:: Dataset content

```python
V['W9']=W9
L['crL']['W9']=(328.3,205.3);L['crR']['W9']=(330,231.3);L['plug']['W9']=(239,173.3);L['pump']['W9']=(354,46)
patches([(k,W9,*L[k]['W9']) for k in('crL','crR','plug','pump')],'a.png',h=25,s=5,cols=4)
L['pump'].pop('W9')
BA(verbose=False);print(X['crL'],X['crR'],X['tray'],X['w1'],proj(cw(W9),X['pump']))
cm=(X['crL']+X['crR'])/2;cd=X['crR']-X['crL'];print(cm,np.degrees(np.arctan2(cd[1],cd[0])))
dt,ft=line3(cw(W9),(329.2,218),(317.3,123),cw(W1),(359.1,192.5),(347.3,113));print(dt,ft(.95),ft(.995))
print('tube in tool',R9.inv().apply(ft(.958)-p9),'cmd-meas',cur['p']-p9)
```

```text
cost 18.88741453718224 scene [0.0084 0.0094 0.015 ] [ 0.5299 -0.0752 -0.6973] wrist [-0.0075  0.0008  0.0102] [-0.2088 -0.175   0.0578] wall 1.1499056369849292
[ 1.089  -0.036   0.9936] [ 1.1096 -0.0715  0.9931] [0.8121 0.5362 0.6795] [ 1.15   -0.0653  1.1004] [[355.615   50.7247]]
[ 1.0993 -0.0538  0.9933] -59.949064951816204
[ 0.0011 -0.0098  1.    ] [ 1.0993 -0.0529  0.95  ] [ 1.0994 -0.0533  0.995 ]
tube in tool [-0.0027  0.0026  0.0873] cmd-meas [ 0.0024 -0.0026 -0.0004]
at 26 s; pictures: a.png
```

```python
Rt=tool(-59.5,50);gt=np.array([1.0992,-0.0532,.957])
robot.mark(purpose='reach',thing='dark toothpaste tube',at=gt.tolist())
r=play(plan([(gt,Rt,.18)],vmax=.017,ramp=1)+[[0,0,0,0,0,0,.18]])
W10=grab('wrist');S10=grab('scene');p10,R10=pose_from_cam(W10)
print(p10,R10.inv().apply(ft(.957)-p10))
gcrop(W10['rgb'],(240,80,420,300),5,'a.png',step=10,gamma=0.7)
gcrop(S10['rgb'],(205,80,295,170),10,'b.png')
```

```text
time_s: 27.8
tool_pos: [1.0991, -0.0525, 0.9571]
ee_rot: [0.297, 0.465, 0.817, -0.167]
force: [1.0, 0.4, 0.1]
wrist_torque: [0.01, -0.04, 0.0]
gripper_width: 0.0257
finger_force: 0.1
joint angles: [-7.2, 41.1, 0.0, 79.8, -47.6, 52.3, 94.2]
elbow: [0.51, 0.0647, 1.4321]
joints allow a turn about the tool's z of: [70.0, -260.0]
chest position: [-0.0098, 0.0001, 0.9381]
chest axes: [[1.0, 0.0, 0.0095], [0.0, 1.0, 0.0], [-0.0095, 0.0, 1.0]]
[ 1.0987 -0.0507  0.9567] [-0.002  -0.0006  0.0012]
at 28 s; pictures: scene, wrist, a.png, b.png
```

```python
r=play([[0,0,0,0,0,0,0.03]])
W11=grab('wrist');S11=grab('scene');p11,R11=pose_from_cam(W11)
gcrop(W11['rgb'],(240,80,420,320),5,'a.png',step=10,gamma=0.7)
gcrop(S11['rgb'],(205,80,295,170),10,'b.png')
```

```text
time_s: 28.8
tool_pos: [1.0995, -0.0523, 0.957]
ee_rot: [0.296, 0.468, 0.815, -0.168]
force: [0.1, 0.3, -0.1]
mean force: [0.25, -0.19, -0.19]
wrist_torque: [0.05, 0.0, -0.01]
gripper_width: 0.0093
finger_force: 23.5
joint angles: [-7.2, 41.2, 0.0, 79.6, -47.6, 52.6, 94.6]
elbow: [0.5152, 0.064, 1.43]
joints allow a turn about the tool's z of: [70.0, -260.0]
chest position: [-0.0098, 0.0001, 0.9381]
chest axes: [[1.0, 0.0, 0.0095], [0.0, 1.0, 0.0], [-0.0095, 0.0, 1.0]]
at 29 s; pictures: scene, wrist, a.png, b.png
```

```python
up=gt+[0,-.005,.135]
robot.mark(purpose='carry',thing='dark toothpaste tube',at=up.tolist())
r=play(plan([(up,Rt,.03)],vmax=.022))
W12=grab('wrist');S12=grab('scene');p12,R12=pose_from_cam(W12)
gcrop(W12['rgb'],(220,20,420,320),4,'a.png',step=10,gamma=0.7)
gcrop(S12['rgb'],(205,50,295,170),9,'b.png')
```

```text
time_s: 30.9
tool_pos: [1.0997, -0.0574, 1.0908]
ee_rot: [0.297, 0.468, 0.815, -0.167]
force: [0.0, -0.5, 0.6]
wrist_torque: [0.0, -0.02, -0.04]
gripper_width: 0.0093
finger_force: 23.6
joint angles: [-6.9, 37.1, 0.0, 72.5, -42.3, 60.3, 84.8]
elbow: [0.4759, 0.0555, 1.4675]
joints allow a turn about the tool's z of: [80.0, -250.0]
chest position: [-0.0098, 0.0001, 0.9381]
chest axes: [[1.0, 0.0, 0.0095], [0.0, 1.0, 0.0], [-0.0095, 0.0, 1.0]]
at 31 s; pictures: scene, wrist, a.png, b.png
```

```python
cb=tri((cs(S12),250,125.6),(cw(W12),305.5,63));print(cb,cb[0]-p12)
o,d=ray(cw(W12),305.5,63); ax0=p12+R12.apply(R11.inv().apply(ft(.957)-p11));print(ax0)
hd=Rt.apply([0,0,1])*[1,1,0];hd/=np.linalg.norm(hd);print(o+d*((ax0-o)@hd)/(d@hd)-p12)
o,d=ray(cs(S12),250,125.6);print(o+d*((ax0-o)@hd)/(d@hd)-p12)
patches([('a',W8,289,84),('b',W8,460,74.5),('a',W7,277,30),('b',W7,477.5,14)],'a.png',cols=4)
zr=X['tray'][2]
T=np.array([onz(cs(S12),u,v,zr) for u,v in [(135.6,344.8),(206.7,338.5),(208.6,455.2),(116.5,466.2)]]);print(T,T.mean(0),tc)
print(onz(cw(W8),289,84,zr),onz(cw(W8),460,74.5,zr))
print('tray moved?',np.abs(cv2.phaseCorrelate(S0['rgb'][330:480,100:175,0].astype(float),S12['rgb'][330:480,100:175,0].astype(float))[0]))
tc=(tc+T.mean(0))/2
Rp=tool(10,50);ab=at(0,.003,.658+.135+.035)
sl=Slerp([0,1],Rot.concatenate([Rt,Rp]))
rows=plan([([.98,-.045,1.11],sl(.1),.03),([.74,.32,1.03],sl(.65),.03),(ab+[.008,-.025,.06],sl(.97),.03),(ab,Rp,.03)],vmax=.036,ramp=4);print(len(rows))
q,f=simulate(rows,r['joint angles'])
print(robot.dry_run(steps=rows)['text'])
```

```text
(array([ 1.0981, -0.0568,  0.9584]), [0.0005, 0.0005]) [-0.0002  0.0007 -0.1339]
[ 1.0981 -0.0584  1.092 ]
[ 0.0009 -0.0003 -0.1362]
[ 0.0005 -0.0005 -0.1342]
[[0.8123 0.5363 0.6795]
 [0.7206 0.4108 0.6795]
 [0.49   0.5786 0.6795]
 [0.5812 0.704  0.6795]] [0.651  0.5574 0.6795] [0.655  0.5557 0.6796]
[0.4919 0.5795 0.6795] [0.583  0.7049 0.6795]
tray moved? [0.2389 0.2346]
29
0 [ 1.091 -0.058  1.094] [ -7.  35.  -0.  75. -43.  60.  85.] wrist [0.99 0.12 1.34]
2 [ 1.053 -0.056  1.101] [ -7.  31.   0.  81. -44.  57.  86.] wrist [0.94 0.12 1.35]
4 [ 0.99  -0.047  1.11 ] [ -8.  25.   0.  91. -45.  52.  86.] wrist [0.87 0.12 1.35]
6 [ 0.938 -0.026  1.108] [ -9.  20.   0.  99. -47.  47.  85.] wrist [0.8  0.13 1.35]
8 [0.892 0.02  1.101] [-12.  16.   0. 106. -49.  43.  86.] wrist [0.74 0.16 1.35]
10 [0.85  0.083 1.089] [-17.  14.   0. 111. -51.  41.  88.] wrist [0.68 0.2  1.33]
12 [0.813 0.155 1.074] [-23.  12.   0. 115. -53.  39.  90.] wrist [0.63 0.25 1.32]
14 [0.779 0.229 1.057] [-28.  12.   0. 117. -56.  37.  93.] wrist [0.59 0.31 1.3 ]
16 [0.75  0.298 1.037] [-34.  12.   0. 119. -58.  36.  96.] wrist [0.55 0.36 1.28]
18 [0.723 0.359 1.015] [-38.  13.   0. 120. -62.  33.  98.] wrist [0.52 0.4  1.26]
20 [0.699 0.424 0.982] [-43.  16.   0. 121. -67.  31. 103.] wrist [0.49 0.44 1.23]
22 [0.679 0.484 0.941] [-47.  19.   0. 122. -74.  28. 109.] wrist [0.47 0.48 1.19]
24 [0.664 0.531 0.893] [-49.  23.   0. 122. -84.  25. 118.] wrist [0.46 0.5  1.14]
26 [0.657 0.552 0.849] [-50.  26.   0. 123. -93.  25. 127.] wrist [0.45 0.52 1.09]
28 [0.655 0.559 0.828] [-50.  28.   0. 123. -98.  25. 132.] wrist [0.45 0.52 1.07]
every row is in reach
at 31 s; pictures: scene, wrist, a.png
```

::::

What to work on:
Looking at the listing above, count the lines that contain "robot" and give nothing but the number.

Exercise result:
3